Помню, когда я следом за Вандышевым поднимался по мраморным ступенькам крыльца, мне так захотелось рассказать ему о своей жизни, о погибшем отце, о том, как странно переменилась за последнее время мама, о Подсолнышке, об Оле, обо всех дорогих мне людях — о живых и погибших.
Но сказать я ничего не успел: на властный стук Вандышева нам открыли дверь, и в глубине украшенного белыми колоннами вестибюля нас встретила маленькая хлопотливая старушка с добрыми, глубоко запавшими глазами, с лицом, иссеченным множеством тоненьких морщин. Я подумал, что это и есть та самая няня, которая приходила жаловаться Вандышеву на воров. Так и оказалось. Теперь эта няня заведовала детдомом. - А-а-а, комиссар! — певуче и ласково приветствовала она Вандышева.— Что-то давно не бывал. Ребятенки мои все глаза на дорогу выглядели. А Петька твой...
Она не договорила. На верху лестницы, на широкой площадке, где сверкало высокое, до самого потолка, трюмо в деревянной резной раме и куда выходило несколько дверей из глубины дома, послышалась возня, и истошно радостный вопль пронесся по всему дому. Десятка два мальчишек и девочек, смеясь и толкая друг друга, словно горох посыпались вниз по лестнице. И через несколько секунд Вандышев уже был окружен ватагой худеньких, бледных детишек. Они хватали его за руки, за ноги, кто-то старался вскарабкаться ему на плечи. За визгом и смехом ничего не расслышать.
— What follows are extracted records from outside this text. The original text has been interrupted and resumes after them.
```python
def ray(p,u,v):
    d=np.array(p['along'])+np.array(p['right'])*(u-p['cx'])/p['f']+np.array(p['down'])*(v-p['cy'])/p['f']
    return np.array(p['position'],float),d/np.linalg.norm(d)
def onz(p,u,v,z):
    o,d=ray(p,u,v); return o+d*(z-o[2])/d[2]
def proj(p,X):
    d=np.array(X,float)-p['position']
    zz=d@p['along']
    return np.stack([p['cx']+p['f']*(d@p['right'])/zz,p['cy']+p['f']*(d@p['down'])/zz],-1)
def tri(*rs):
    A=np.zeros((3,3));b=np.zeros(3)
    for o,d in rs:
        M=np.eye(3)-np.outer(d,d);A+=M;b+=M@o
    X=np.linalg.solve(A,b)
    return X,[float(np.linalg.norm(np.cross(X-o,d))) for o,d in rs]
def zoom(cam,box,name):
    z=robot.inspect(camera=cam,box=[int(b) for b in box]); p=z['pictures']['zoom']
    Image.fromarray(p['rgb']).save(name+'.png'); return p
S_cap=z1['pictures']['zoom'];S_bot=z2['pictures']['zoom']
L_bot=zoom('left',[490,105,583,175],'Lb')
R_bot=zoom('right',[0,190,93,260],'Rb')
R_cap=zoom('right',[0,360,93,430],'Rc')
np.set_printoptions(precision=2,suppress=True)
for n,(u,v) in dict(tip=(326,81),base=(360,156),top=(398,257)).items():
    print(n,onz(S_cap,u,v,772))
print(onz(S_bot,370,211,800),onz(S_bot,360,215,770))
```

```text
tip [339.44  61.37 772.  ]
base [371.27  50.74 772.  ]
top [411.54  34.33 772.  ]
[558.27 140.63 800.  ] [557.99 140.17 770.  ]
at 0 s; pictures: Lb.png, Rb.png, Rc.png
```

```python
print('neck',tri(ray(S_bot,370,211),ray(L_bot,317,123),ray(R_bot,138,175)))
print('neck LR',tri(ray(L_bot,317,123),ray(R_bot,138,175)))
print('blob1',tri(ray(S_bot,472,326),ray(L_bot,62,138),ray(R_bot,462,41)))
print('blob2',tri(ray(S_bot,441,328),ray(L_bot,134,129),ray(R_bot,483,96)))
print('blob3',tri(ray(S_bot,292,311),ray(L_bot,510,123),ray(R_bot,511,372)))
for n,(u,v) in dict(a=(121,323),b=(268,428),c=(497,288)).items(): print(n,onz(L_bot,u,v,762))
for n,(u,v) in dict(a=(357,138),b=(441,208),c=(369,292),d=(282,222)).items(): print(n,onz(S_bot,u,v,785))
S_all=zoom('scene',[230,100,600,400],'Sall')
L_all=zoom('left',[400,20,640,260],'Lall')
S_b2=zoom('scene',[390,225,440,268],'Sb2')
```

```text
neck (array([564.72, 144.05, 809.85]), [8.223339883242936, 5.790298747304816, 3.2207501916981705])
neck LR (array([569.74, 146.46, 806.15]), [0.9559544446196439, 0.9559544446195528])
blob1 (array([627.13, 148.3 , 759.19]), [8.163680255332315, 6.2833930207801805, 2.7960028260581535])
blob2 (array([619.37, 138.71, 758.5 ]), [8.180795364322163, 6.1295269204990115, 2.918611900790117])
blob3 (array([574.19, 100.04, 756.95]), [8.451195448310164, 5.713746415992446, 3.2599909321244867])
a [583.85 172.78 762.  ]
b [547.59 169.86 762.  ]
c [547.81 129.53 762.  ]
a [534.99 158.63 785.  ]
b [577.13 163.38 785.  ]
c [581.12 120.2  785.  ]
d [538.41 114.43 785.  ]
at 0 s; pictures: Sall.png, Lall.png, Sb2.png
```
Старенькая няня — ее звали Прасковьей Михайловной — стояла в стороне и с улыбкой смотрела на детей. А Вандышев присел на корточки и, широко расставив руки, загреб в охапку несколько ребятишек и хохотал вместе с ними, чуть не падая на пол. Курносый Петька уже сидел у него на плече, изо всех сил прижимаясь животом к голове «отца», цепко обхватив ее обеими руками. Как мне тут же рассказала Прасковья Михайловна, Петька действительно был сыном кронштадтского матроса, который погиб во время подавления контрреволюционного мятежа на Красной Горке. Мать его подобрали на улице — она была при смерти, Петька, укутанный в старенький отцовский бушлат, лежал рядом. Так он попал в детский дом, который потом эвакуировали из Питера в глубь России.
Дав ребятам пошуметь и посмеяться, Прасковья Михайловна прикрикнула на них.
— Марш наверх,— приказала она.— Холодно. Застынете!
Вандышев встал, придерживая на плече сияющего Петьку.
— Дрова привезли, Михаловна?
— Привезли. Теперь в спальне до тепла топим. Пойдем, погляди...
Вандышев, окруженный детишками, стал подниматься по лестнице.
— Хворых нет? — спросил он, оглядываясь через плечо.
— Бог миловал! — отозвалась Прасковья Михайловна. Вандышев остановился, посмотрел строго.
— Сколько раз я тебе указывал, Михаловна, чтобы ты детям мозги этим опиумом не напичкивала?
— Да ведь, милый ты мой комиссар! Неужели же бог — плохо?
Лицо Вандышева потемнело, в глазах загорелись недобрые огни.
— Ты еще у меня икон здесь понавешивай! Ты знаешь, что есть опиум?
— Знаю, Сереженька, знаю... Так я же про того бога, который до бедного люда добрый... Бог — он, Сереженька, это все доброе, все хорошее, что на земле...
— И революция, стало быть,— бог?
— А как же, милый! Все, что трудящемуся на пользу,— бог. Вандышев усмехнулся.
— Ох и хитра же ты, Михаловна! — И погрозил ей согнутым пальцем.— Учти: это наши сменщики в революционных делах и мозг у них должен быть ясный, коммунистический... Поняла?
— Как же, как же! Мозги-то у них еще ползать учатся. А вот животишки набивать им каждый день требуется... И мяса вся вышла, и селедки кончаются...
— Завтра вам коровенку пригонят. В Езыклинское за хлебом поехали. Там у одного мироеда три коровы на три души... Многовато по нынешнему времени... Будете молоко пить, салажата!
И опять начался веселый и бестолковый шум. Только двое или трое детишек не принимали участия в общем веселье, жались в стороне и исподлобья смотрели тоскующими глазами... Это были новенькие, еще не обжившиеся здесь дети. Уже в спальне одна из этих новеньких, тоненькая, как щепка, голенастая девочка с черными цыганскими глазами подошла к Вандышеву.
— Дядю,— робко спросила она.— А мий таточку ще не приихав?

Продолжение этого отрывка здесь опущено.